Any unused portion in the vials must be discarded in accordance with local requirements.

Administration

When reconstitution and dilution are performed under aseptic conditions, the NULOJIX infusion should be started immediately or must be completed within 24 hours of reconstitution of the powder. If not used immediately, the solution for infusion may be stored in the refrigerator (2 ° C - 8 ° C) for up to 24 hours. Do not freeze. The solution for infusion may be stored for a maximum of 4 hours of the total 24 hours below 25 ° C. Infusion must be completed within 24 hours of reconstitution of the powder. Prior to administration, the solution for infusion should be inspected visually for particulate matter or discolouration. Discard the solution if any particulate matter or discolouration is observed. The entire, fully diluted infusion should be administered over a period of 30 minutes and must be administered with an infusion set and a sterile, non-pyrogenic, low protein binding filter (pore size of 0.2 μ m to 1.2 μ m). Following administration, it is recommended that the intravenous line be flushed with infusion fluid to ensure administration of the complete dose.

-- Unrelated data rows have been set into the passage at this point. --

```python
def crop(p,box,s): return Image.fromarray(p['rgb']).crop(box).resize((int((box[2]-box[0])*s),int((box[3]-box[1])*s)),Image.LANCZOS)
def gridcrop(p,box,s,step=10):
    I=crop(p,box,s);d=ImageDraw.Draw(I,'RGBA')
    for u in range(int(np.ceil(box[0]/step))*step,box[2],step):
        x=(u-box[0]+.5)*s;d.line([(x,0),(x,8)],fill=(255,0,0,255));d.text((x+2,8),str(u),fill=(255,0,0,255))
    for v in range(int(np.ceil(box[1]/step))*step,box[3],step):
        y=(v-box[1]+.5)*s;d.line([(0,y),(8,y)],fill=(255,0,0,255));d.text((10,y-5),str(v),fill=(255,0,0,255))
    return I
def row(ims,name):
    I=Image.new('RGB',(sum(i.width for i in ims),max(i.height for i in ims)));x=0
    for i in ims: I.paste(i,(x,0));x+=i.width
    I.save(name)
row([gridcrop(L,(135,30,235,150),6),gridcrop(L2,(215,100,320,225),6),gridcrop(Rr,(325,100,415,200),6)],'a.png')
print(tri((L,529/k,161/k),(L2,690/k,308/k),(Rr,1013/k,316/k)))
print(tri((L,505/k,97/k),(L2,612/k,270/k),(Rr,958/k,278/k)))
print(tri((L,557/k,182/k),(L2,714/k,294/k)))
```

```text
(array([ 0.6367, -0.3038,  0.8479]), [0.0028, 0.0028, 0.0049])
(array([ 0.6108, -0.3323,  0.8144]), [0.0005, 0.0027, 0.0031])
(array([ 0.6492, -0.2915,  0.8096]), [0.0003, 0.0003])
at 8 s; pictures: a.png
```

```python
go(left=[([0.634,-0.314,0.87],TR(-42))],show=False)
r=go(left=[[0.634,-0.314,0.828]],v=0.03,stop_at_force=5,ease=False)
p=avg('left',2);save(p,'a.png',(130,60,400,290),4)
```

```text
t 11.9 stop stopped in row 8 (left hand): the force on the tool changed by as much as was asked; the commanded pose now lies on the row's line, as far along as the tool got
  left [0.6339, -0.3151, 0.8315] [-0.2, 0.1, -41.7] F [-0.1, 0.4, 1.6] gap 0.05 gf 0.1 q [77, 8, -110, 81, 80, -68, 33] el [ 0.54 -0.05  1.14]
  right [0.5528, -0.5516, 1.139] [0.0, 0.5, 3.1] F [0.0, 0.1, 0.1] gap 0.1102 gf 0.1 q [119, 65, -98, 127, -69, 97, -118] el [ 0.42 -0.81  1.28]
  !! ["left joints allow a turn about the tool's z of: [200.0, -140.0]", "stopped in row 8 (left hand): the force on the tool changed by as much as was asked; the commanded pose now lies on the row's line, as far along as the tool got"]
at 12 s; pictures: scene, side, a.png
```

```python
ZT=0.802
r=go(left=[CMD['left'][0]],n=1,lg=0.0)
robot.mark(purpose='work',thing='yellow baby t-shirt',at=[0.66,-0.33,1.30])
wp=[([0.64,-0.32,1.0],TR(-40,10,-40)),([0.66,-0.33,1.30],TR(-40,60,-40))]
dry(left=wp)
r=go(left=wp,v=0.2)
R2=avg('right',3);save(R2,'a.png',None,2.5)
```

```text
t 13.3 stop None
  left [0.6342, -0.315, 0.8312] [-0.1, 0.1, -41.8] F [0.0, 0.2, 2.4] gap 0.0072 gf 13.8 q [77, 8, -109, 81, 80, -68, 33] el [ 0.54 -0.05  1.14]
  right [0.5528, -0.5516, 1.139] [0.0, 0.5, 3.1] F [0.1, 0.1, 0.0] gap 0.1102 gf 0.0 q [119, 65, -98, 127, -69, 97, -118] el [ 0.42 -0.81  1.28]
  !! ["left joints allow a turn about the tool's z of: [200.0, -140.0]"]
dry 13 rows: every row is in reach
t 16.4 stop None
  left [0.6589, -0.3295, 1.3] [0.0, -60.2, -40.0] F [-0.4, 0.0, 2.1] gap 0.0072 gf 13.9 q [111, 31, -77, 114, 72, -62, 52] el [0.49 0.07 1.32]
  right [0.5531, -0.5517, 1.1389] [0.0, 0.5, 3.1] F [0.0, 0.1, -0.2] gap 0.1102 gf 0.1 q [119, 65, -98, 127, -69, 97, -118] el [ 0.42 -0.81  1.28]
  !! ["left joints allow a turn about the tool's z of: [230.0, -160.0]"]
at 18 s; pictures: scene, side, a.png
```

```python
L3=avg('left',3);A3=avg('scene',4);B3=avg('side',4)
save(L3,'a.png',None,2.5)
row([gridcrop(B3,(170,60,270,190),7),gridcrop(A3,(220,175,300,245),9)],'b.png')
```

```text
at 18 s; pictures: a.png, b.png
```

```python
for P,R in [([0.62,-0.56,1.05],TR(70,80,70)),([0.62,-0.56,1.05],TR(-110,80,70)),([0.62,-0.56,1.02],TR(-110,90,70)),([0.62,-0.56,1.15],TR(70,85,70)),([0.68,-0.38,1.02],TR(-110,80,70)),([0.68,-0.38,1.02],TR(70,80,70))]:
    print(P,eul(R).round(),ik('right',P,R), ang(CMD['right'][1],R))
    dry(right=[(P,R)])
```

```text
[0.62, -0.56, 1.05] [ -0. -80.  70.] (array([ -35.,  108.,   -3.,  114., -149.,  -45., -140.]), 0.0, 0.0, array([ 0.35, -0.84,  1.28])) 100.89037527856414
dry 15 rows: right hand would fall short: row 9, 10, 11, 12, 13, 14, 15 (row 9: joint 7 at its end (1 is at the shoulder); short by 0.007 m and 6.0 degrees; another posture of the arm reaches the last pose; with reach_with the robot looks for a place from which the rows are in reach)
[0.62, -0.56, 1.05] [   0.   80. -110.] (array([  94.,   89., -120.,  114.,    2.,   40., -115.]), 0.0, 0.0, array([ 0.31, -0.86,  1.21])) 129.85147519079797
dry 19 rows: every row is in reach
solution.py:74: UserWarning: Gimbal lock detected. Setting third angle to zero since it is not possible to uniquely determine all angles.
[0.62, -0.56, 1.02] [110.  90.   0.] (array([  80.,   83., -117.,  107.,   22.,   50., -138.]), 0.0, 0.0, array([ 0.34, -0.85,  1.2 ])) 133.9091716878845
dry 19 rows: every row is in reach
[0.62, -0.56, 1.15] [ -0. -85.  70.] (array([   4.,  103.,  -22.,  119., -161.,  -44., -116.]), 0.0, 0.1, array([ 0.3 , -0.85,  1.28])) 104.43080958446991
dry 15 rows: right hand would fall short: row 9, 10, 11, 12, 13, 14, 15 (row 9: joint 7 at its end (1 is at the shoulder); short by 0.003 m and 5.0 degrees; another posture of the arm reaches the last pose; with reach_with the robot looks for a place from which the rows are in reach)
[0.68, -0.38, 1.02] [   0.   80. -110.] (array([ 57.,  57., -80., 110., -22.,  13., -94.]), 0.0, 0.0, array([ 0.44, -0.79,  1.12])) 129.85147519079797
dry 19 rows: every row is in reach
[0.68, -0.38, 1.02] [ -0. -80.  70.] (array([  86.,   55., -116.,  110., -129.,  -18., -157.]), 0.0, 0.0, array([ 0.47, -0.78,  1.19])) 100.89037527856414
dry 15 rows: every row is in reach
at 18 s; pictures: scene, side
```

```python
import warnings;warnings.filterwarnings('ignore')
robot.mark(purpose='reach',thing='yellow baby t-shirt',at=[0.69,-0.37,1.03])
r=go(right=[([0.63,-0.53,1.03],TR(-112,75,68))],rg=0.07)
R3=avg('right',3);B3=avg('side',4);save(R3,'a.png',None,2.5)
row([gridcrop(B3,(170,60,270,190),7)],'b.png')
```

Do not store any unused portion of the solution for infusion for reuse.

NULOJIX should not be infused concomitantly in the same intravenous line with other agents. No physical or biochemical compatibility studies have been conducted to evaluate the coadministration of NULOJIX with other agents.

Disposal

Any unused product or waste material should be disposed of in accordance with local requirements.